La diabolisation dont Vladimir Poutine est l’objet risque de déteindre sur tout le peuple russe, qui lui aussi est à plaindre sur le long terme. Certes le péril de mort n’est pas omniprésent à Moscou mais y prononcer le mot guerre, euphémiquement appelée opération militaire spéciale, est dangereux pour sa liberté. Il n’y a plus de liberté d’expression. L’état est totalitaire. L’économie souffre, pas tant les fameux oligarques que les moins nantis et la classe moyenne, d’ailleurs, et pour spectaculaires et symboliques qu’elles soient, les confiscations des villas et des yachts à quelques dizaines voire centaines de millions d’euros n’empêcheront pas les très riches russes de continuer à s’enrichir. Le pari officiel est de faire pression sur eux: c’est illusoire. La classe moyenne supérieure, en partie, pourra probablement essayer de faire ce qu’elle peut pour virer Poutine, mais la plus grande partie d’entre elle aura le réflexe nationaliste qu’on observe toujours dans ces cas-là.

L’Ukraine est ravagée pour longtemps. Qui reviendra de l’exode? Qui reconstruira les villes détruites? Qui dira qu’il meurt sans haine en lui pour le peuple russe comme Manoukian le disait du peuple allemand?

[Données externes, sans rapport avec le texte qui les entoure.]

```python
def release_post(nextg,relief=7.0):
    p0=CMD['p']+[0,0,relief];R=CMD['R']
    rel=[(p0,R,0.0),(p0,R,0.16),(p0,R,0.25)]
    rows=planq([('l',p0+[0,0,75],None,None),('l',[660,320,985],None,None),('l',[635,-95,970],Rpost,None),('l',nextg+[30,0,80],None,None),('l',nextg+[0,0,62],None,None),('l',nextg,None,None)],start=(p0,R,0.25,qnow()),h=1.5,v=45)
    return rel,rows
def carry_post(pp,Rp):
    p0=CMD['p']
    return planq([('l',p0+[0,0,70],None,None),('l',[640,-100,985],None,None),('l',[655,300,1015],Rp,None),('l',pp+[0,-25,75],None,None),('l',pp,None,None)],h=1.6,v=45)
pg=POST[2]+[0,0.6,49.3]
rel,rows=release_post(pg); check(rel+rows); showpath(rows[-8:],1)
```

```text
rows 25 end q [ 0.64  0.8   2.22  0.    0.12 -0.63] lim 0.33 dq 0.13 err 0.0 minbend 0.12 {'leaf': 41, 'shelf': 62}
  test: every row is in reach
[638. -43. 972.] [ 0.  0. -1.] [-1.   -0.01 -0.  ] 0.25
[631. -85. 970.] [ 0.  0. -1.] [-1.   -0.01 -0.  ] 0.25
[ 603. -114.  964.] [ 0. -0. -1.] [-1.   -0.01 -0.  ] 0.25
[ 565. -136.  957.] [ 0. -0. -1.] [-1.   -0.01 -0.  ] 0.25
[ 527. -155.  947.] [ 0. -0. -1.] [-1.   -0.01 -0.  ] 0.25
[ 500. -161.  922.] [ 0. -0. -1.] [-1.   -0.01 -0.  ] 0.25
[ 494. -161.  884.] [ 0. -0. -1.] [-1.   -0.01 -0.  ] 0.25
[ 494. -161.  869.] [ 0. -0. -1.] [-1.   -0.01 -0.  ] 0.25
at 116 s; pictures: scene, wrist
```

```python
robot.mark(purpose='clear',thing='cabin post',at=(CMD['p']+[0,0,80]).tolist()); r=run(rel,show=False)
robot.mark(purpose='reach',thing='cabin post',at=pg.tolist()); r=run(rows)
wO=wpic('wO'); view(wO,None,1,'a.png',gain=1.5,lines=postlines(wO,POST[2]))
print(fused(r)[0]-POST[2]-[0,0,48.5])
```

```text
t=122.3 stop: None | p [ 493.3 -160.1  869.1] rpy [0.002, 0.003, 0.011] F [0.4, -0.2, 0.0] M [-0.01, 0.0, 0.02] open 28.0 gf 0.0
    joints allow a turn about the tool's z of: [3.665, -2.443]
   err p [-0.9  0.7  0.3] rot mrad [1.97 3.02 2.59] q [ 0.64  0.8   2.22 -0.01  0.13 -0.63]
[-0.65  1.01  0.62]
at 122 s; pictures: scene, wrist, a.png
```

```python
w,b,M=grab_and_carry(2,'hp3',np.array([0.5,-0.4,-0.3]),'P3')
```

Sortir d’une guerre est chose malaisée. Le traité de Versailles fut une erreur colossale qui amena un second désastre pire que l’horreur précédente. De façon générale, les traités, comme les promesses selon Chirac, n’engagent que ceux qui y croient. Prenons l’exemple de la Belgique, voulue à Londres peu après son indépendance perpétuellement neutre et en guerre trois quarts de siècle plus tard (le laps de temps qui nous sépare de la fin de la seconde guerre mondiale…). En réalité, toute solution est provisoire. Hitler parlait d’un Reich de mille ans qui fut ramené à douze. Yalta a tenu quarante-cinq ans. Le congrès de Vienne, quinze, moins même que le traité de Campoformio.

L’amnésie nous guette. L’un des drames mentaux de la guerre est qu’on s’y habitue. Le ministère de la guerre a fini par s’appeler ministère de la défense nationale, ou défense tout court. Mais l’euphémisation des termes, si elle est révélatrice de l’apparente désapprobation morale de toute guerre, n’a jamais empêché les réalités d’être terribles. Pourtant il faudra bien en finir. Sortir d’une guerre est encore plus difficile que la gagner; très souvent, elle soumet les générations suivantes au risque de la voir repartir. Il aurait mieux valu ne pas commencer…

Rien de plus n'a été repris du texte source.